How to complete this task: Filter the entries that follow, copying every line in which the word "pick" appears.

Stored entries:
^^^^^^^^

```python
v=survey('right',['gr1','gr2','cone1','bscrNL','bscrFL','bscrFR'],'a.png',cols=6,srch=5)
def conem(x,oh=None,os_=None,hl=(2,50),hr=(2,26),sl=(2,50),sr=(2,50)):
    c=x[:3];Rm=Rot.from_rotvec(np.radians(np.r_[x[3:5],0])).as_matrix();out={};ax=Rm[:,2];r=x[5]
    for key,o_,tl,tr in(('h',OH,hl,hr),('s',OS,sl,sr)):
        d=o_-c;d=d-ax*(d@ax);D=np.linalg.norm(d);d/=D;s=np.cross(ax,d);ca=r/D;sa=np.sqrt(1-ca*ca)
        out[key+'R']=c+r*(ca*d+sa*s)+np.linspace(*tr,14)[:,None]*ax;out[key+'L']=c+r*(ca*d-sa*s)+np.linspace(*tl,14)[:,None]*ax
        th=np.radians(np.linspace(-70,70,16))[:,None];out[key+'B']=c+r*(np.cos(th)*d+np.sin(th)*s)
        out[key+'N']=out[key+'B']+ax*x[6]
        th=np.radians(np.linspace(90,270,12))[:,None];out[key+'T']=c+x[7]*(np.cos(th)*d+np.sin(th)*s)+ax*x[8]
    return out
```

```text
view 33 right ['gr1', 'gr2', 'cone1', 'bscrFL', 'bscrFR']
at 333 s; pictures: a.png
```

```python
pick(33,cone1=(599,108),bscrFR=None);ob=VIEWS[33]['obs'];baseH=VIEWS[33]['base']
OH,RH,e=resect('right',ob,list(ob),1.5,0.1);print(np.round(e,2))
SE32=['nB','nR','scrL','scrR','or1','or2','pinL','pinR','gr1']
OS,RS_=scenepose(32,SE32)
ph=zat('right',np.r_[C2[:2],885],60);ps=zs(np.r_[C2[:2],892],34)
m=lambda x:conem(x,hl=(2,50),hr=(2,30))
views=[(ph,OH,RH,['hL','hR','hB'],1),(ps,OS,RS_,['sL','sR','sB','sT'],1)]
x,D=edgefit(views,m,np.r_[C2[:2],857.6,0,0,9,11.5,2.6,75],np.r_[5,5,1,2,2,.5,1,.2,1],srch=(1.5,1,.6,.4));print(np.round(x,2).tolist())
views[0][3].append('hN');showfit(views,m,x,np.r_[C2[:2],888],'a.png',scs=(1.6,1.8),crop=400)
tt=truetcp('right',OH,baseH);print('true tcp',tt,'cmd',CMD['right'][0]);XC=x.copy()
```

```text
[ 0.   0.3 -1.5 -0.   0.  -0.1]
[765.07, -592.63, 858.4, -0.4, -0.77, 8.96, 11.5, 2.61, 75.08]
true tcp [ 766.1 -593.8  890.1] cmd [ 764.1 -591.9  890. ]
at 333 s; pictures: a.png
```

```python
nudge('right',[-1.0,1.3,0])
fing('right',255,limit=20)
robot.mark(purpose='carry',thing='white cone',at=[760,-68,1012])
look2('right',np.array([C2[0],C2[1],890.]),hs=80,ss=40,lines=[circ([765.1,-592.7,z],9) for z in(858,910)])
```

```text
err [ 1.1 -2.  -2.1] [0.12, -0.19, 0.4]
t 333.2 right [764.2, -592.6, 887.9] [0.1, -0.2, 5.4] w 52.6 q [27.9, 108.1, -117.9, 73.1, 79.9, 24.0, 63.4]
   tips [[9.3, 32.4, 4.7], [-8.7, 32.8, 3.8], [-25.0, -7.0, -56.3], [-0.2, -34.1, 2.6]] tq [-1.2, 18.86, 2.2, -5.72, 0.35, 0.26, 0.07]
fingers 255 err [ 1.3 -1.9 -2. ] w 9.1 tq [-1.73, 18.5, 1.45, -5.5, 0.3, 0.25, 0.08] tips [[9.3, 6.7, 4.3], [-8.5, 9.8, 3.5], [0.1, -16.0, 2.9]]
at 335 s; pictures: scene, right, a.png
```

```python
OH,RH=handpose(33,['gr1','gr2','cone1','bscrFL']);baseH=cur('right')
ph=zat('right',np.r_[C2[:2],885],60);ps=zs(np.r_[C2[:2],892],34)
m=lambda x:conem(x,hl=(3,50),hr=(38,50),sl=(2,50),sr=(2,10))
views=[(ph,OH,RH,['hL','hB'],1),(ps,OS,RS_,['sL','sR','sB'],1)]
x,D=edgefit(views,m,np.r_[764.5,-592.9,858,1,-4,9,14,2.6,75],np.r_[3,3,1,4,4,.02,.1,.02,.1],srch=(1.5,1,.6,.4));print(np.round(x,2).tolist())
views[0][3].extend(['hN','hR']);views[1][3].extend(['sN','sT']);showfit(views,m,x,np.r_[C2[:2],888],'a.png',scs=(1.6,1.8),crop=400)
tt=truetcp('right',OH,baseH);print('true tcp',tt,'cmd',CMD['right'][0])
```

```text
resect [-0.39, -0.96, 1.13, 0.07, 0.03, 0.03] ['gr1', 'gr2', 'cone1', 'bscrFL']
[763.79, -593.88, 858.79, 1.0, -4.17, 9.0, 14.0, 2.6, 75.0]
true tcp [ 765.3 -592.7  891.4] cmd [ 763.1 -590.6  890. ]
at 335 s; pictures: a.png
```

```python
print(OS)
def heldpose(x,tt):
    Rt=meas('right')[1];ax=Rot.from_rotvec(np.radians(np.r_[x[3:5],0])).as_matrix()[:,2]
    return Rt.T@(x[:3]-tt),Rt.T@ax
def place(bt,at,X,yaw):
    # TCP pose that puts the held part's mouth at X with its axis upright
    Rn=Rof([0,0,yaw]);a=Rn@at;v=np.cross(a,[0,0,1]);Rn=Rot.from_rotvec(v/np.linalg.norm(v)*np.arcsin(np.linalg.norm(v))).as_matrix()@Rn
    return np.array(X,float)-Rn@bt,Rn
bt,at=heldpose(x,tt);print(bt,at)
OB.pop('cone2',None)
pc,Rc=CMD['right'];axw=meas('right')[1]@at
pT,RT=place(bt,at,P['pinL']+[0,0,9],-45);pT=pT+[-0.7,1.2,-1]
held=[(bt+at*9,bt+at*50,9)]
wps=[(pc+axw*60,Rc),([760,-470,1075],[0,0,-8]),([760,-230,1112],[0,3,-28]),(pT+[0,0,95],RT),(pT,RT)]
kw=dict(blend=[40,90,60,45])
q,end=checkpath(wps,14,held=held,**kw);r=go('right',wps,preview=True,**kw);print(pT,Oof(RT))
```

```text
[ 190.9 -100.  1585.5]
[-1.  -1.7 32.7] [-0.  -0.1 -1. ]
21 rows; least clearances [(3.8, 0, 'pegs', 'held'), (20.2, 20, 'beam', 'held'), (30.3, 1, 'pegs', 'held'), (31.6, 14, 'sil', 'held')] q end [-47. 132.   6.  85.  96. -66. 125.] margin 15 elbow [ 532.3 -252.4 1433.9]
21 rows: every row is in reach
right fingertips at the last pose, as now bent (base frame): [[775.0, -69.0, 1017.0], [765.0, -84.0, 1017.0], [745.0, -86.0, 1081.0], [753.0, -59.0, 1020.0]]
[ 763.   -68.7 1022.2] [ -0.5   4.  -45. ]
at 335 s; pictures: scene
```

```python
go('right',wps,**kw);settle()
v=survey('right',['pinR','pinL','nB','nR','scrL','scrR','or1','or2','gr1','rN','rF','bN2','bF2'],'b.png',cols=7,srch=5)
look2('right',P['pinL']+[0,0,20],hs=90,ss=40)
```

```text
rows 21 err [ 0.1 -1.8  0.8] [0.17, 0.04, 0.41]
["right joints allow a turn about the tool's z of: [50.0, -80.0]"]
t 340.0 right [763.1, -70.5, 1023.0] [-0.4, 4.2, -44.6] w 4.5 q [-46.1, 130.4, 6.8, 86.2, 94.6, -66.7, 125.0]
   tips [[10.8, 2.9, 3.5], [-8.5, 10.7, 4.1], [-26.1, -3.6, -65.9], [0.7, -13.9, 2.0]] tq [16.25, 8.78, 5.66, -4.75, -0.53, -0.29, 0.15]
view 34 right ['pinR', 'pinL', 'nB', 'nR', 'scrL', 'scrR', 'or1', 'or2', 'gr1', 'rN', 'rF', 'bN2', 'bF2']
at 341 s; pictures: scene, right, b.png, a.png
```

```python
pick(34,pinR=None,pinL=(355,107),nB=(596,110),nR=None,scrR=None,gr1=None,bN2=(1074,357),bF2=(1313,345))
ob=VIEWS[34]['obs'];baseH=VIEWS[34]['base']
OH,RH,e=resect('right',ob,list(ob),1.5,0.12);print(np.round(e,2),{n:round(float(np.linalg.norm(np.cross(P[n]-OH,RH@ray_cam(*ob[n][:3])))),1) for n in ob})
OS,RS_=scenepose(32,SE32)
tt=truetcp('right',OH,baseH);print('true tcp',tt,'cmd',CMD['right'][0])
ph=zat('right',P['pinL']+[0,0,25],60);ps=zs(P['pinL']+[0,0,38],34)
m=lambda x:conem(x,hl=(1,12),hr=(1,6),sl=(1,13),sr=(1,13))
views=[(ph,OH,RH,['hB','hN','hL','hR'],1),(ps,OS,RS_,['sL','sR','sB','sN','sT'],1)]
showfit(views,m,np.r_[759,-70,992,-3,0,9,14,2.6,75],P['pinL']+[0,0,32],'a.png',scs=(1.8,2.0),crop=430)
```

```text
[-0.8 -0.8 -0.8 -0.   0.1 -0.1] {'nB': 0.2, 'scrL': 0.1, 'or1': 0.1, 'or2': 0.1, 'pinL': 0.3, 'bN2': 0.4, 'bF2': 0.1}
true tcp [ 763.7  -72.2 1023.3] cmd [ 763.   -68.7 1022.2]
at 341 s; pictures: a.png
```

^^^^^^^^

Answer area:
pick(33,cone1=(599,108),bscrFR=None);ob=VIEWS[33]['obs'];baseH=VIEWS[33]['base']
pick(34,pinR=None,pinL=(355,107),nB=(596,110),nR=None,scrR=None,gr1=None,bN2=(1074,357),bF2=(1313,345))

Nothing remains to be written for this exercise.